Вообще у нас в этом зале был заключён договор на цикл симфонических концертов и были проданы абонементы, поэтому Кац был вынужден привозить оркестр и играть на нашей самодельной сцене. В других случаях он просто отказывался играть.

Шостакович был уже очень стар. Он сидел в зале, и по его лицу было видно, как он сопереживает каждой музыкальной теме, каждому нюансу исполнения, звучанию каждого инструмента. Шостакович тогда был в очередной опале. Но мы чествовали его как великого композитора, выражая ему своё восхищение, сначала после "Стеньки", долго не отпуская оркестр со сцены. Аплодируя, прежде всего, великому композитору.

И было видно, как растроган Шостакович таким приёмом.

А потом чествование продолжалось в малом зале Дома учёных, куда профсоюзный комитет пригласил человек тридцать ценителей музыки Шостаковича.

В начале приёма я произнёс приветственную речь, а Любочка (Любовь Николаевна Качан) прочитала ему стихи Булата Окуджавы «Ах, музыкант, мой музыкант»:

Круглы у радости глаза и велики у страха,
И пять морщинок на челе от празднеств и обид...
Но вышел тихий дирижер, но заиграли Баха,
И все затихло, улеглось и обрело свой вид.

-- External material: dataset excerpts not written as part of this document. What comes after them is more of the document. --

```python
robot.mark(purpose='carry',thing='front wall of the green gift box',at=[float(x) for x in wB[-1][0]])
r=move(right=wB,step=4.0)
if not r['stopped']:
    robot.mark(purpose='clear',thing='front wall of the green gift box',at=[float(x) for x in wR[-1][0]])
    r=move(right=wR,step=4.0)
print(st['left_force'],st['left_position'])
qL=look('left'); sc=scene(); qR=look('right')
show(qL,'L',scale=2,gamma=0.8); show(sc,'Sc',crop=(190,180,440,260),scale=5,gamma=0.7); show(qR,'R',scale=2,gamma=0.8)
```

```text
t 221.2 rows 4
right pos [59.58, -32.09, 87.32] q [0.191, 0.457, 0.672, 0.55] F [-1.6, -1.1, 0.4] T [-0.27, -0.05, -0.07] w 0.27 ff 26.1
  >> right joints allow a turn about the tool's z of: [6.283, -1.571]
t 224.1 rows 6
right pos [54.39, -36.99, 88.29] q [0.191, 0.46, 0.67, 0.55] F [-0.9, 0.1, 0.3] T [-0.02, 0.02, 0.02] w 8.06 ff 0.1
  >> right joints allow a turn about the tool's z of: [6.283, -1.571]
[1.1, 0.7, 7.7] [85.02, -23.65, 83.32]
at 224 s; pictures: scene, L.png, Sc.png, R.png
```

Все стало не свои места, едва сыграли Баха...
Когда бы не было надежд - на черта белый свет!
К чему вино, кино, пшено, квитанции Госстраха
И вам - ботинки первый сорт, которым сносу нет?

«Не все ль равно: какой земли касаются подошвы?
Не все ль равно: какой улов из волн несет рыбак?
Не все ль равно: вернешься цел или в бою падешь ты,
И руку кто подаст в беде - товарищ или враг?..»

О, чтобы было все не так, чтоб все иначе было,
Наверно, именно за тем, наверно, потому,
Играет будничный оркестр привычно и вполсилы,
А мы так трудно и легко все тянемся к нему.

Ах, музыкант, мой музыкант, играешь, да не знаешь,
Что нет печальных, и больных, и виноватых нет,
Когда в прокуренных руках так просто ты сжимаешь,
Ах, музыкант, мой музыкант, черешневый кларнет!

И видно было, как напряжение, в котором он был все это время постепенно спало. И его мятежная и чуткая душа поняла и приняла. Поняла, что он люб;м, что «он среди своих». Приняла нас, как своих друзей. Шостакович понял, что его новая симфоническая поэма принята музыкальной общественностью Академгородка, и Дмитрий Дмитриевич даже стал улыбаться.

Правда, Владимир Иванович Немировский после вечера сказал Любе в шутку, что она допустила ошибку, выбрав эти стихи, потому что Шостакович думает, что это он Бах. Разумеется, оснований так говорить Владимир Иванович не имел: стихи были явно к месту. И мы все понимали, что вечер удался.

В адрес Шостаковича и о музыке его «Стеньки» было сказано много тёплых слов, но, конечно, все жалели, что в Новосибирске не нашлось баса – исполнителя вокальной партии этой симфонической поэмы, и филармония не сумела организовать хоровую группу.

Официальная премьера «Казни Степана Разина» в Большом зале Московской консерватории была 28 декабря 1964 года. А у нас тогда симфонический оркестр Новосибирской филармонии и Государственная республиканская хоровая капелла дали два концерта, где исполнялась музыка Д.Д. Шостаковича - 16 и 19 января 1966 г.